Economics – Price elasticity, income elasticity and cross elasticity of demand | e-Consult
Price elasticity, income elasticity and cross elasticity of demand (1 questions)
The price elasticity of demand for cigarettes is -0.5, which means that for every 1% increase in the price of cigarettes, the quantity demanded will decrease by 0.5%.
Impact on Quantity Consumed: Since the absolute value of the PED is less than 1 (| -0.5 | = 0.5), the demand for cigarettes is inelastic. This indicates that consumers are not very responsive to changes in the price of cigarettes. Therefore, a tax on cigarettes will likely lead to a relatively small decrease in the quantity of cigarettes consumed.

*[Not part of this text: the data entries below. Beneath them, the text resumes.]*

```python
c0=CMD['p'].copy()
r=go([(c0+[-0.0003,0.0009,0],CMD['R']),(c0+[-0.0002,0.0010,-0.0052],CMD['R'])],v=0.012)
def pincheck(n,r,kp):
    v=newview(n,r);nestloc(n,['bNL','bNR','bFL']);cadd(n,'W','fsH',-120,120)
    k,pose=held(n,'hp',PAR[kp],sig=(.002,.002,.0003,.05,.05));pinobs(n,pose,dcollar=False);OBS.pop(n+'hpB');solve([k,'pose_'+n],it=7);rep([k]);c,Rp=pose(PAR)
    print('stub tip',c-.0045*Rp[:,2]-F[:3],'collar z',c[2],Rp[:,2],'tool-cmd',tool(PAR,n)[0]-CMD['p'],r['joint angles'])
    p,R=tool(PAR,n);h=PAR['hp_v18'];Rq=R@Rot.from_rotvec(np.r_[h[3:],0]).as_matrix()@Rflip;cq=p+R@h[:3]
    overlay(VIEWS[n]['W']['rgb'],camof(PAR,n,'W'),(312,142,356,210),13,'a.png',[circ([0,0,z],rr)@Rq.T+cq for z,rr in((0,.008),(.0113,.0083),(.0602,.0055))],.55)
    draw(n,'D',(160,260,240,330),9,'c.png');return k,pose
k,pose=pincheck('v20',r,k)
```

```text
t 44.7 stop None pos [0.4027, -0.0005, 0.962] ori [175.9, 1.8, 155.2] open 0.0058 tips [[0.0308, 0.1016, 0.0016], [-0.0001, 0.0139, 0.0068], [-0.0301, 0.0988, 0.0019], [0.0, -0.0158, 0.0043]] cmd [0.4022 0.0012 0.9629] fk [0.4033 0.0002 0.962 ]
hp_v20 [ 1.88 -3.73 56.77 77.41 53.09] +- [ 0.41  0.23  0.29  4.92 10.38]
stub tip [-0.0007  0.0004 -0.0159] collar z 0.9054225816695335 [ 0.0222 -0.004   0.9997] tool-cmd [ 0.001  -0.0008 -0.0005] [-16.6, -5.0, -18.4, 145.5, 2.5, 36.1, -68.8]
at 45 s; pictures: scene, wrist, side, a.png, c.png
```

Impact on Government Tax Revenue: The government's tax revenue will depend on the size of the tax and the magnitude of the change in quantity demanded. Because demand is inelastic, the quantity of cigarettes consumed will not fall significantly. Therefore, even with a tax, the government will still be able to generate a substantial amount of tax revenue. The tax revenue will be calculated as the tax per cigarette multiplied by the quantity of cigarettes sold.
In summary: A tax on cigarettes with an inelastic demand will result in a small decrease in the quantity of cigarettes consumed but a relatively high level of tax revenue for the government.